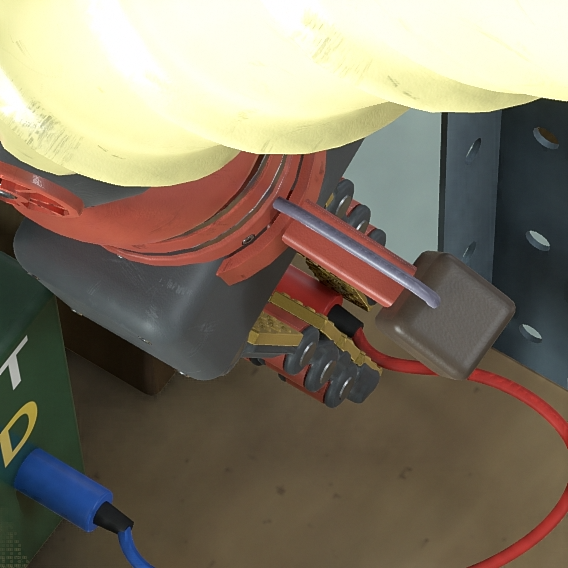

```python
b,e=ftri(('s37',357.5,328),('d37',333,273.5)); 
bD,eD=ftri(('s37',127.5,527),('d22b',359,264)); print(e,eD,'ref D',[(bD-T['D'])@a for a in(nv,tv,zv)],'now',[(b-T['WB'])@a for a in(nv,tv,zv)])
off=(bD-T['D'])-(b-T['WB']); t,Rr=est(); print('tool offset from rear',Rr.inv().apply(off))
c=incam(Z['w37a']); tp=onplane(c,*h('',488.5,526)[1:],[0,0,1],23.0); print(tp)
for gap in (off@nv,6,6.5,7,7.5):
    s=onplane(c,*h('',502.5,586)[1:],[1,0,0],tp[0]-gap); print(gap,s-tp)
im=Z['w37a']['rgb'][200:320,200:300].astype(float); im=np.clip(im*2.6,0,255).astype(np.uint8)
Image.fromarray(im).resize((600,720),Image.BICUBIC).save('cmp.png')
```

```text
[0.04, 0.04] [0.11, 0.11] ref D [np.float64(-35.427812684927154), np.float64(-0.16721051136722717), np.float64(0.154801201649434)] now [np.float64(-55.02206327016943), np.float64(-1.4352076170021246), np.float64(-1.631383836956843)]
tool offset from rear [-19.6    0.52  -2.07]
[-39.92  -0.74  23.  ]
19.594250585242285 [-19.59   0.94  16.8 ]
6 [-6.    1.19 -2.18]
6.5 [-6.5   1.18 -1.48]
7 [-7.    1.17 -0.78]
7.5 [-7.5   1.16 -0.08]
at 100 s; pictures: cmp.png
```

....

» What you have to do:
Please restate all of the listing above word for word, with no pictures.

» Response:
```python
b,e=ftri(('s37',357.5,328),('d37',333,273.5)); 
bD,eD=ftri(('s37',127.5,527),('d22b',359,264)); print(e,eD,'ref D',[(bD-T['D'])@a for a in(nv,tv,zv)],'now',[(b-T['WB'])@a for a in(nv,tv,zv)])
off=(bD-T['D'])-(b-T['WB']); t,Rr=est(); print('tool offset from rear',Rr.inv().apply(off))
c=incam(Z['w37a']); tp=onplane(c,*h('',488.5,526)[1:],[0,0,1],23.0); print(tp)
for gap in (off@nv,6,6.5,7,7.5):
    s=onplane(c,*h('',502.5,586)[1:],[1,0,0],tp[0]-gap); print(gap,s-tp)
im=Z['w37a']['rgb'][200:320,200:300].astype(float); im=np.clip(im*2.6,0,255).astype(np.uint8)
Image.fromarray(im).resize((600,720),Image.BICUBIC).save('cmp.png')
```

```text
[0.04, 0.04] [0.11, 0.11] ref D [np.float64(-35.427812684927154), np.float64(-0.16721051136722717), np.float64(0.154801201649434)] now [np.float64(-55.02206327016943), np.float64(-1.4352076170021246), np.float64(-1.631383836956843)]
tool offset from rear [-19.6    0.52  -2.07]
[-39.92  -0.74  23.  ]
19.594250585242285 [-19.59   0.94  16.8 ]
6 [-6.    1.19 -2.18]
6.5 [-6.5   1.18 -1.48]
7 [-7.    1.17 -0.78]
7.5 [-7.5   1.16 -0.08]
at 100 s; pictures: cmp.png
```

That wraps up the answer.